De fato, para os místicos torna-se difícil externar suas experiências interiores, e daí bem podemos compreender o quanto faltaram a São Paulo os termos de comparação para relatar o que com ele se passara, pois, segundo o que ele mesmo havia dito anteriormente: “nem o olho viu, nem o ouvido ouviu, nem jamais passou pelo pensamento do homem o que Deus preparou para aqueles que O amam” (1 Cor 2, 9). Essa é a maravilha que nos aguarda no momento de ingressarmos na vida eterna. E esse deve ter sido um considerável motivo para São Paulo perseverar até a hora de seu martírio, apesar de ter ele visto então apenas reflexos do Absoluto que hoje contempla face a face.

Consideremos em profundidade — até onde pode alcançar nossa inteligência fortalecida pela fé — qual será a essência de nossa felicidade quando ingressarmos na visão beatífica.

Visão beatífica e conhecimento de Deus através das criaturas

Segundo São Tomás de Aquino, todos os seres criados por Deus poderiam ter sido superiores, com exceção de três: a humanidade de Cristo, por estar unida hipostaticamente à pessoa do Filho; a Virgem Santíssima, por ser Mãe de Deus; e a visão beatífica, por se tratar de visão do próprio Deus 1.

São Paulo afirma ser imperfeito nosso conhecimento nas atuais circunstâncias, mas “quando vier o que é perfeito, o que é imperfeito será abolido” (1 Cor 13, 10). E torna ainda mais clara essa ideia utilizando-se desta comparação: “Quando eu era criança, falava como criança, sentia como criança, discorria como criança. Mas, quando me tornei homem, dei de mão às coisas que eram de criança. Nós agora vemos como que por um espelho, obscuramente, mas então veremos face a face” (1 Cor 13, 11-12).

Tão rico foi o universo teológico recebido por São Paulo directamente do próprio Cristo Jesus que, às vezes, teses de preciosa substância ficam involucradas em meio de outros temas, ao longo de suas epístolas. Esta, em concreto, é uma delas. De fato, nosso conhecimento é imperfeito, pois, quer seja no campo natural da pura inteligência, ou no sobrenatural, mediante a virtude da fé, e inclusive no da profecia, tem uma nota comum: a elaboração subsequente realizada com base nos conceitos criados e com o esforço da abstração.

Pelo contrário, ao vermos Deus face a face, a fé redundará em visão e, portanto, se evanescerá com todo o conhecimento abstrativo.

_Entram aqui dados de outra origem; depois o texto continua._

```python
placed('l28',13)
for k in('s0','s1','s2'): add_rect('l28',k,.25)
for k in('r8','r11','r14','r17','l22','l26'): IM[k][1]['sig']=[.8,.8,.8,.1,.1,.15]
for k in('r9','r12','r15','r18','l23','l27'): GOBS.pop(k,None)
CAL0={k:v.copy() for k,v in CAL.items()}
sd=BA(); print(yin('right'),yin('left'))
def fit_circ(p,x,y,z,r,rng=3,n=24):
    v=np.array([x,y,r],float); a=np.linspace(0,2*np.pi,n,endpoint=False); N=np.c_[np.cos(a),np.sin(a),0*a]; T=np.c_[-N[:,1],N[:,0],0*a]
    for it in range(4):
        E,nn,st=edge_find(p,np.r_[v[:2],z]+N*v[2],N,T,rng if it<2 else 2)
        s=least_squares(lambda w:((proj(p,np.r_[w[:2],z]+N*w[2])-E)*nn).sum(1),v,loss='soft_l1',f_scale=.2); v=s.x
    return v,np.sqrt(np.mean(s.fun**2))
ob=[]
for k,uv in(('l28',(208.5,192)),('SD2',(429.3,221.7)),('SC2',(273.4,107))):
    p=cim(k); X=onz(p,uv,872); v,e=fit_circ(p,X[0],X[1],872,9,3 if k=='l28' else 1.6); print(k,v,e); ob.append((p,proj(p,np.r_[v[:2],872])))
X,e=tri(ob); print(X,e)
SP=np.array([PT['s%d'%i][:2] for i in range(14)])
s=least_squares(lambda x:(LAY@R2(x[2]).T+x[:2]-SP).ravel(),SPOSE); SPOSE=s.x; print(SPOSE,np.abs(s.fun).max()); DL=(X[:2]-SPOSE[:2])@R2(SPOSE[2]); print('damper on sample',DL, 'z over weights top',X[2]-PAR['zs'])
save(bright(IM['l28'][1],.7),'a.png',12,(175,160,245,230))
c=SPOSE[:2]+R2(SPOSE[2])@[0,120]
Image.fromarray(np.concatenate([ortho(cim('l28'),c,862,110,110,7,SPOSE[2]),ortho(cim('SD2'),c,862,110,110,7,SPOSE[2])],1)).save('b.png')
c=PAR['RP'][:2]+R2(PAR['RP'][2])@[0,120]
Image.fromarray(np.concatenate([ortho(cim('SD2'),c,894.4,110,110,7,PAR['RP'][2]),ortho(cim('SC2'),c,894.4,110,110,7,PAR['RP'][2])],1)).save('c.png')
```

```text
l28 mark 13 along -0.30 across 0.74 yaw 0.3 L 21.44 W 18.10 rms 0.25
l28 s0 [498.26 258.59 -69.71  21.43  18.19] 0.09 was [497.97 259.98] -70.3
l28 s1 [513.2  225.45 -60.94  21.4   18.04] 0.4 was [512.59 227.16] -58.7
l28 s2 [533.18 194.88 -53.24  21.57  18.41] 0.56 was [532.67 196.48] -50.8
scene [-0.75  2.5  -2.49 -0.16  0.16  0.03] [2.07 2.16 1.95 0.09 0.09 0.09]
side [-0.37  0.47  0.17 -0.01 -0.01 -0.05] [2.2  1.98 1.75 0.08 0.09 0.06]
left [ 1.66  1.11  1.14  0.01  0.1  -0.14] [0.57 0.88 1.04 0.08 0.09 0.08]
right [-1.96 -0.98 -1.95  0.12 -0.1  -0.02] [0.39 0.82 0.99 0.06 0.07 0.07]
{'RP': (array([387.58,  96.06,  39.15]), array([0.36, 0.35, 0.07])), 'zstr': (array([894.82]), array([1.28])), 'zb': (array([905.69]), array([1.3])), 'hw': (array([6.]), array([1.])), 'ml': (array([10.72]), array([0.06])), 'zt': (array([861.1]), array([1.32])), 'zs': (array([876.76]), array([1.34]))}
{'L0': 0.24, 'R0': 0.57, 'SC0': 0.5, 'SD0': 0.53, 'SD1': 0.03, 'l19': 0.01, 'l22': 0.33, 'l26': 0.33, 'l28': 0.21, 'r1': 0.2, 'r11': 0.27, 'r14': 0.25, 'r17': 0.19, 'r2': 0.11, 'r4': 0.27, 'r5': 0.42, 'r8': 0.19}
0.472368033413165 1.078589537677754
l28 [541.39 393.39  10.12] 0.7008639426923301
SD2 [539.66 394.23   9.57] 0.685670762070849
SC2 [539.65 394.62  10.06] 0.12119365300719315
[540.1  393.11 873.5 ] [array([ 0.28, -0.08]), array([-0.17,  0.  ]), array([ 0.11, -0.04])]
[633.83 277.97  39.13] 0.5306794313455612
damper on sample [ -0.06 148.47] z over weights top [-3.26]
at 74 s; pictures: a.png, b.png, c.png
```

“Agora vemos como que por um espelho...” ou seja, por meio de um instrumento; conhecemos a Deus só “porque as coisas invisíveis dEle, depois da criação do mundo, compreendendo-se pelas coisas feitas, tornaram-se visíveis” (Rm 1, 20). E é a partir desse contato direto com as criaturas que elaboramos outros motivos e princípios através da própria fé, utilizando conceitos criados. Por isso é obscuro nosso conhecimento e, portanto, imperfeito. Porém, quando chegar o fim, teremos um conhecimento imediato, claro e total de Deus, se bem que não possamos conhecê-Lo totalmente.

A felicidade do ser inteligente: o exercício de suas faculdades

Talvez entendamos ainda melhor essa questão se seguirmos o pensamento de São Tomás de Aquino 2. Segundo o Doutor Angélico, o desejo de felicidade do ser inteligente leva-o a buscar sua própria perfeição, exercitando suas mais elevadas faculdades. Isto se verifica até quanto aos próprios sentidos, e por isso podemos constatar que o olho se regozija ao ver, e o paladar, ao saborear. E em consequência constitui um tormento a inactividade forçada dos mesmos.

Ora, a felicidade do ser inteligente também se verifica no exercício de suas faculdades e tornar-se-á ele tanto mais feliz quanto mais nobres sejam essas faculdades e mais formoso e elevado o objeto sobre o qual se exerçam. Não há dúvida de que, naturalmente falando, nada há de mais excelente no homem do que sua inteligência e nada pode superar a suprema verdade que é o próprio Deus. É, portanto, na inesgotável e sempre renovada visão beatífica que o homem encontra a plenitude da felicidade, extensiva a todas as suas apetências legítimas, como, por exemplo, o desejo de governar: “e reinarão com Ele ...” (Ap 20, 6); ou a necessidade dos bens: “Todos os bens me vieram juntamente com ela, e inumeráveis obras pelas suas mãos” (Sb 7, 11). “O que é presentemente para nós uma tribulação momentânea e ligeira, prepara-nos um peso eterno de glória para além de toda a medida” (2 Cor 4, 17).